What are the four documents Suze Orman says you must have?

Suze Orman's 4 Must-Have Documents for financial and personal security are a Will, a Revocable Living Trust, a Durable Financial Power of Attorney, and an Advance Directive for Healthcare (often combined with a Durable Power of Attorney for Healthcare), ensuring your assets, care, and wishes are handled if you're incapacitated or pass away, preventing family strife and costly court battles. 

What is the biggest retirement regret among seniors?

Not Saving Enough

If there's one regret that rises above all others, it's this: not saving enough. In fact, a study from the Transamerica Center for Retirement Studies shows that 78% of retirees wish they had saved more.

How many Americans have $1,000,000 in their 401k?

The number of 401(k) millionaires in the U.S. is growing, with recent reports from late 2025 and early 2026 showing record highs, ranging from around 512,000 to over 650,000 individuals with million-dollar balances, depending on the data source and time period (e.g., Fidelity reported ~512k in early 2025, while Morningstar noted 654,000 by Q3 2025). While it's a record number, it still represents a small fraction, roughly 2-3%, of all 401(k) participants, with most being long-term savers, often Gen X and Baby Boomers, who started early and contributed consistently. 

What is a good monthly retirement income?

A good monthly retirement income is generally 70-80% of your pre-retirement income, aiming to maintain your lifestyle, but it varies greatly by location, healthcare needs, and spending habits; for many, this translates to $4,000 to $8,000+ monthly, covering basics to a comfortable life, with averages around $5,000/month for individuals and $8,300/month for couples, though median figures are lower, highlighting the importance of personal budgeting. 
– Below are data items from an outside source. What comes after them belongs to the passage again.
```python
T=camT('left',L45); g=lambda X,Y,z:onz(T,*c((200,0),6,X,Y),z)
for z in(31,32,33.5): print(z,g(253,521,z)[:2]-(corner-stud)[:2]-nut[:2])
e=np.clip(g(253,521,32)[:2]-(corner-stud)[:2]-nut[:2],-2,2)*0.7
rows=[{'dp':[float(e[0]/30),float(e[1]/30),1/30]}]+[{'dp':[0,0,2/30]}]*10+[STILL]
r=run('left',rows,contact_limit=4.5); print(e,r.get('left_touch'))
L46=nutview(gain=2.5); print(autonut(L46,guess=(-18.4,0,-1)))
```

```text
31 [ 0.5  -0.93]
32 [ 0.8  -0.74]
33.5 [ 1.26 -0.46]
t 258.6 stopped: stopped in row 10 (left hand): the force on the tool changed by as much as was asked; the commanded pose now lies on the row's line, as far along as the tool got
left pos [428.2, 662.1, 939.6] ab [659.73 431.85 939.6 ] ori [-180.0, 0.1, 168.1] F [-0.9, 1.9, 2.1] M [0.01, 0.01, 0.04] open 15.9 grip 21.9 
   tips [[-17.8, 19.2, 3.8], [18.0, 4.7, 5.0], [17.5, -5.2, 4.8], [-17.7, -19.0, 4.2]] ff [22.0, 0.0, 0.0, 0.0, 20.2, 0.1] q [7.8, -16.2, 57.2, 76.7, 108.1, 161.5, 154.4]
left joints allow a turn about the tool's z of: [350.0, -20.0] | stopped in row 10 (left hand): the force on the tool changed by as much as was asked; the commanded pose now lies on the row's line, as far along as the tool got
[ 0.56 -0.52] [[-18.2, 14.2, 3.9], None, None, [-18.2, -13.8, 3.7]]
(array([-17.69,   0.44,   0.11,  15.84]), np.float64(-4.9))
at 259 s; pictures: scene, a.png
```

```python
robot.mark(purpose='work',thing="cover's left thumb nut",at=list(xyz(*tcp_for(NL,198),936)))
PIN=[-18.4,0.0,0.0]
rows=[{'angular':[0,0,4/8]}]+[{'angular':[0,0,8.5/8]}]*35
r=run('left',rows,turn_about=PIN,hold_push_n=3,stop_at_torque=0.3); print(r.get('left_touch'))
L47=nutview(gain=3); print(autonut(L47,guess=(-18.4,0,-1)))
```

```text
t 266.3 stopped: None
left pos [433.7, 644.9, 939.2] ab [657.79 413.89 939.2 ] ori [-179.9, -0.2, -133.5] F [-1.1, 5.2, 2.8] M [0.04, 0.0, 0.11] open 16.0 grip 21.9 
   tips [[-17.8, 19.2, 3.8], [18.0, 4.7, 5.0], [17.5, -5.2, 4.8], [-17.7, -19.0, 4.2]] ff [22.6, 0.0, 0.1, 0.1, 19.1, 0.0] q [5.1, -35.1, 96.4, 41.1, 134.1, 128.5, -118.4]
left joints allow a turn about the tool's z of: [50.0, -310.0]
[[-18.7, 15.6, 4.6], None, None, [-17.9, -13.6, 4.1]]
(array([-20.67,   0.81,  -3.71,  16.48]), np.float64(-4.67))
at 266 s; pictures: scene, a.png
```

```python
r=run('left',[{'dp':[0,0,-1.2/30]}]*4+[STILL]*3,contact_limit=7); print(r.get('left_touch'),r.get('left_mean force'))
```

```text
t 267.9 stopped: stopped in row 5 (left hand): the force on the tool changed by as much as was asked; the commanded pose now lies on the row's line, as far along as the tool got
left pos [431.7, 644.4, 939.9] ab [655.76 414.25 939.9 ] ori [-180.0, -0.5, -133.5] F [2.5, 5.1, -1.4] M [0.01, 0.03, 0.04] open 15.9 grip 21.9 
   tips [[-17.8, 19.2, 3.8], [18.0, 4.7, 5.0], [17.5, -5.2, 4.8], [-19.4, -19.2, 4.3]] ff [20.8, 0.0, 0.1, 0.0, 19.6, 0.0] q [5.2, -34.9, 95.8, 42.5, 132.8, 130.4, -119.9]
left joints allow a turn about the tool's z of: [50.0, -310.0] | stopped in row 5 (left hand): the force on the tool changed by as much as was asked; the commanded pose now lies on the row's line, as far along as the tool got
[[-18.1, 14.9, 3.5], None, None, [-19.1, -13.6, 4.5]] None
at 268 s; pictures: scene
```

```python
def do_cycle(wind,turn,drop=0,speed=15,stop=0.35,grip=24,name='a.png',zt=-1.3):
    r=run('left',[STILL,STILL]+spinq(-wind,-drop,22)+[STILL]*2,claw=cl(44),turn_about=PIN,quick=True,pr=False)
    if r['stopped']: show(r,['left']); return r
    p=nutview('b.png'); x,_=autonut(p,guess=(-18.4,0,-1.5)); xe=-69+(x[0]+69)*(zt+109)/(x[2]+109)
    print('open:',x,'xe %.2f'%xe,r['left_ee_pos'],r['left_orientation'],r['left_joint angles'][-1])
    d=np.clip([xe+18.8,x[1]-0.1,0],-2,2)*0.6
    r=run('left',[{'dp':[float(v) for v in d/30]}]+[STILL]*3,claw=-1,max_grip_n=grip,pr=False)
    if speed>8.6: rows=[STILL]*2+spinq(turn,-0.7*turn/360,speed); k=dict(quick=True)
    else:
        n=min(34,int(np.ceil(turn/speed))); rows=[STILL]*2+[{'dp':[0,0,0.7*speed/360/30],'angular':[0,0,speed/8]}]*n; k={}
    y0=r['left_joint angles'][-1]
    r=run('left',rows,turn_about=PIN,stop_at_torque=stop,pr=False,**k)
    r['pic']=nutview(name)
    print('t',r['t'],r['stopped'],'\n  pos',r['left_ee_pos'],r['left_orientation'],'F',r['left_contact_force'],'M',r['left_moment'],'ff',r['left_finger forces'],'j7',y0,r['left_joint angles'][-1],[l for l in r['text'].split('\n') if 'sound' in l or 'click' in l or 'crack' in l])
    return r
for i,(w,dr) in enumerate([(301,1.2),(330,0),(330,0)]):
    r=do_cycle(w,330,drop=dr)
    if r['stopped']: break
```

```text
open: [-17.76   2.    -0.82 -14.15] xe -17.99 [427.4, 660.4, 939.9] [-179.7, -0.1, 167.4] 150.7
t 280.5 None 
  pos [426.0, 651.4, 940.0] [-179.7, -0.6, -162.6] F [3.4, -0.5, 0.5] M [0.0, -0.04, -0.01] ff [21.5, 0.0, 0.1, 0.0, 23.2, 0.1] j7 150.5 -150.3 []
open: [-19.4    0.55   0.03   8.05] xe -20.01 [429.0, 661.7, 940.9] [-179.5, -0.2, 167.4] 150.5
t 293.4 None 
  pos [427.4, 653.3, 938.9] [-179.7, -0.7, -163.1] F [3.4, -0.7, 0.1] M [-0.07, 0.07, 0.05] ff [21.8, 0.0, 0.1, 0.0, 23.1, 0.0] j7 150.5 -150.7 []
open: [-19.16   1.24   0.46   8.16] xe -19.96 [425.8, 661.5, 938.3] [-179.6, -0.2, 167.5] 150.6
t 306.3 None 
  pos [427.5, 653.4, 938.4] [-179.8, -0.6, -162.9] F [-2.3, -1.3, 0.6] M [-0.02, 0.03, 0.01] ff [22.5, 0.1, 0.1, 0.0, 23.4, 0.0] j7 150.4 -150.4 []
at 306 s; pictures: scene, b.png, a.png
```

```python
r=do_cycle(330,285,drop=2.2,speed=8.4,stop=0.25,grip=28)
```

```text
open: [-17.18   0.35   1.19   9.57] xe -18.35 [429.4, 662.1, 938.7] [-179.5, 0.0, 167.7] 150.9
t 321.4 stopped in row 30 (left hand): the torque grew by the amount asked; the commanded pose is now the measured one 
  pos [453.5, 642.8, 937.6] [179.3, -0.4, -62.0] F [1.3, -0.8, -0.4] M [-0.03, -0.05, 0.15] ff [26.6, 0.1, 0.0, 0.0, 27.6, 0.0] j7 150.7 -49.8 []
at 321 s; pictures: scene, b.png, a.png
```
Does owning a home increase net worth?

Homeownership allows you to increase your net worth because you can build equity through mortgage payments, which increases your asset value over time as the property appreciates in value, experts say.

What are common net worth mistakes?

Focusing too much on a single asset or sector. Neglecting tax-efficient strategies. A lack of comprehensive estate planning. Not partnering with a high-net-worth wealth management firm.